19 octubre, 2012

Tras la segunda estrella...

 
Hace unos días alguien me hacia un regalo, algo sencillo, pero lleno de significado. Siempre lo he sabido, desde aquellas épocas de niñez, cuando cada navidad la caja tonta, reponía una y otra vez, Peter Pan. Y entre indios, piratas, niños perdidos y el cocodrilo, estaba mi regalo. Una frase, solo una sucesión de palabras, pero con un mensaje que va más allá. “Detrás de la segunda estrella, gira a la derecha, y todo recto hasta el amanecer”.
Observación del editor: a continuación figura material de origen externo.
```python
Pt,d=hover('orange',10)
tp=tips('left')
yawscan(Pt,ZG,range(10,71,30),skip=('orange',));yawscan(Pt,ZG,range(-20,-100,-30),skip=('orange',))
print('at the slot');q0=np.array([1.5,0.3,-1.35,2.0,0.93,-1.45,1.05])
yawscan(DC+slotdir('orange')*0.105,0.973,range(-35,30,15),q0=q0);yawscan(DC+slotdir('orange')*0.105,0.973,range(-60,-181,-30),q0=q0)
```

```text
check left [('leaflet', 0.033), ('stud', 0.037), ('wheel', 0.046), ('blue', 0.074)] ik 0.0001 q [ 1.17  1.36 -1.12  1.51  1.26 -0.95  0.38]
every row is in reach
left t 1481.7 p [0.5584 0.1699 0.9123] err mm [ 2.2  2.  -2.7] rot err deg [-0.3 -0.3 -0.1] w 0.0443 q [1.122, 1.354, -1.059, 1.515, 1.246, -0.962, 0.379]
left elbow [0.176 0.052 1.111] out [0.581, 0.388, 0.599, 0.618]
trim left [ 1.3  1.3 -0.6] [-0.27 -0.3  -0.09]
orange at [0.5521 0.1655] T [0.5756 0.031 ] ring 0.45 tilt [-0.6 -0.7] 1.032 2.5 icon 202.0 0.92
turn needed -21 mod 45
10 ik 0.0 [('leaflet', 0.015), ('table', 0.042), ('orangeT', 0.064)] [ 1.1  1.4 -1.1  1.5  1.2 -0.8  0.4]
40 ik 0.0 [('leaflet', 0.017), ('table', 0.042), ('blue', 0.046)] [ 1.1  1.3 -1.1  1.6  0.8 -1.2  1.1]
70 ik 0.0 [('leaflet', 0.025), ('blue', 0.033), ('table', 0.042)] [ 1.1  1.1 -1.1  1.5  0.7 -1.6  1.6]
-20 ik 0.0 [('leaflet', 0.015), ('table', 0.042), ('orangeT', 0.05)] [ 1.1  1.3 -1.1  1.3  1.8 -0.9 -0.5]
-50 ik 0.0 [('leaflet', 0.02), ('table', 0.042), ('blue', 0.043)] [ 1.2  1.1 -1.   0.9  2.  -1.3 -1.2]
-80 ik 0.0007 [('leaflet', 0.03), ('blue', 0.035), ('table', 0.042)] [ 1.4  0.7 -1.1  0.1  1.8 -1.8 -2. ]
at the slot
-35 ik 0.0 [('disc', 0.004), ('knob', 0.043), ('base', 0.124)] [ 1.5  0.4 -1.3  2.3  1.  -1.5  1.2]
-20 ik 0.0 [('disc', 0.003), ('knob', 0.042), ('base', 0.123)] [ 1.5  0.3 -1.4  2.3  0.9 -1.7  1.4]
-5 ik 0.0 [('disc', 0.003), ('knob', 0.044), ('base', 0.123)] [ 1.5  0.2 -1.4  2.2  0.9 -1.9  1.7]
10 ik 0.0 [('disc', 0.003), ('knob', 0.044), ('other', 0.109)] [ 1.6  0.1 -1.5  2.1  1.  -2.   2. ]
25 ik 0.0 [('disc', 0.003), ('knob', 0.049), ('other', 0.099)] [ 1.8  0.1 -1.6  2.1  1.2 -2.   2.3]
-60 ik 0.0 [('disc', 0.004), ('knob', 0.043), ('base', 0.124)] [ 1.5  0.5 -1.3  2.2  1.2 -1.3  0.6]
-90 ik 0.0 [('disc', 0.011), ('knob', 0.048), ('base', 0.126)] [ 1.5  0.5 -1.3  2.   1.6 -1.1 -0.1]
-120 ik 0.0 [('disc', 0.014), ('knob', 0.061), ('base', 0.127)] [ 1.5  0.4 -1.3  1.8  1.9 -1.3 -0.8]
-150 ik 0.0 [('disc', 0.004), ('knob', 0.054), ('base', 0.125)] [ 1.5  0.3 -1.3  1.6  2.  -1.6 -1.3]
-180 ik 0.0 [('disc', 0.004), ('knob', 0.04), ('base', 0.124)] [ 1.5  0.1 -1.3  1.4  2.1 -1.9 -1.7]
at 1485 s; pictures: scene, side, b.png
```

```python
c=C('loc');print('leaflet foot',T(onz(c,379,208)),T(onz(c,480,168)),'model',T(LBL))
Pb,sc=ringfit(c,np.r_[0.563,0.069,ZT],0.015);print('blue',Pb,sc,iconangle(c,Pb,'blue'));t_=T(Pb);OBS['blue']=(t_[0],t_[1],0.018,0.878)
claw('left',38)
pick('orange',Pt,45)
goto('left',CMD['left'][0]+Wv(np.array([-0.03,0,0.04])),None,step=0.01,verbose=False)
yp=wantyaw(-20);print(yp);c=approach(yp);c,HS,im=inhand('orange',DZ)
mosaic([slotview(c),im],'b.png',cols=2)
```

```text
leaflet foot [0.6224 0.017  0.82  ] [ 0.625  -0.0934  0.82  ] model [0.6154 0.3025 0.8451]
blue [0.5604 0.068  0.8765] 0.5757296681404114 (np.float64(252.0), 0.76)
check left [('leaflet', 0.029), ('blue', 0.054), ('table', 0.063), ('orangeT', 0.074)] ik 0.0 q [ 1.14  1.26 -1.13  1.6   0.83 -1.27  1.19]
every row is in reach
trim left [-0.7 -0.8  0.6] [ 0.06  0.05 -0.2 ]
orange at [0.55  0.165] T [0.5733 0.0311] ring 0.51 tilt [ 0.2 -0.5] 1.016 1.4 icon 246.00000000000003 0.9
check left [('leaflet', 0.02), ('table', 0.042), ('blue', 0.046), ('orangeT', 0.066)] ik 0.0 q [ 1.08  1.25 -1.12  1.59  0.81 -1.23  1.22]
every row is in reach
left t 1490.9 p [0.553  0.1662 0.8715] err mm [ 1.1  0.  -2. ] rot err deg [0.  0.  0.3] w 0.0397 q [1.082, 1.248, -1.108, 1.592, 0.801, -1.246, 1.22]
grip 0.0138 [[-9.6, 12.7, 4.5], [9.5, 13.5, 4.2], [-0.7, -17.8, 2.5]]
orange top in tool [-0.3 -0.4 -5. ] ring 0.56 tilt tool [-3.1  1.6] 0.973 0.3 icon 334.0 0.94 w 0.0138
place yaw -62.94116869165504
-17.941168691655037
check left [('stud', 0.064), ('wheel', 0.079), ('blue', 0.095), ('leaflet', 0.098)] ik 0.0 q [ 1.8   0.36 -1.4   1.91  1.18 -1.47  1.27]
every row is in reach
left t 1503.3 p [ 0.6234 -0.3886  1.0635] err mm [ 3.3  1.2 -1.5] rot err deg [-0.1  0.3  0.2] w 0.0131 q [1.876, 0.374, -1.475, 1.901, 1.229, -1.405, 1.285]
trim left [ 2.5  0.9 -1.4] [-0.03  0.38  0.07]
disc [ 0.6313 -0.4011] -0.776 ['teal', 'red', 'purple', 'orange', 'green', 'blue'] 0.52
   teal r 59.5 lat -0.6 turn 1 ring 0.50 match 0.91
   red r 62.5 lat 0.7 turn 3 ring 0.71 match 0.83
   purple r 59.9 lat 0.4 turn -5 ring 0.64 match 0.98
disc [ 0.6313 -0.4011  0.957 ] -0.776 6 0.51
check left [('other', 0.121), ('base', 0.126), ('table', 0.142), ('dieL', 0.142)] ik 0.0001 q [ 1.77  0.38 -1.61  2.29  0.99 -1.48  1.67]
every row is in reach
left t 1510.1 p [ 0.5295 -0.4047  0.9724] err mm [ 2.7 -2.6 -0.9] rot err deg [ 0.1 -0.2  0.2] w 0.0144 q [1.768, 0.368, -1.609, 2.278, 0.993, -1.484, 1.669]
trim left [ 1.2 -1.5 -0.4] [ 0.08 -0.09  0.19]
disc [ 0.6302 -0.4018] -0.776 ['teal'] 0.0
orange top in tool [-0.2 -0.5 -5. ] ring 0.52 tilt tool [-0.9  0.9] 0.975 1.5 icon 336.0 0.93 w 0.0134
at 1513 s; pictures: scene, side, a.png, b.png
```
Habré oído esta frase unas decenas de veces, pero esta vez, cuando la leí, algo cambio. Sera que me hago mayor, o simplemente, que nunca lo había meditado hasta ahora. Así que pensé en un cielo de estrellas, alguno que recordara muy bien, y ese no puede ser otro, que el cielo de La Palma una noche de luna nueva. E intente buscar la segunda estrella, pero mire en la dirección que mire, hay millones. ¿Quizás es la que mas brille al oeste?, ¿Quizás la que está detrás de la estrella polar, al norte?, ¿a lo mejor es la segunda estrella del cinturón de Orión?, es imposible, son demasiadas. Las indicaciones están incompletas, fue mi primera impresión. Al final ir a un lugar, donde los niños, son niños, hay indios,  piratas, polvo de hadas, batallas donde siempre pierden los malos, y donde con imaginación se consigue todo lo que necesitas, debe ser complicado.

Nunca Jamás, tras la segunda estrella, a la derecha y todo recto hasta el amanecer. Aun no lo he encontrado, pero creo que voy por buen camino. La segunda estrella a la derecha, ¿cuál?, pues la que más te guste, la que quieras, cualquiera puede ser tu estrella. Cuando la encuentres, dale un giro a tu vida, y a partir de ahí, todo recto hasta el amanecer, siempre hacia un nuevo día. Hacia otra oportunidad de llegar a tu “Nunca Jamás”.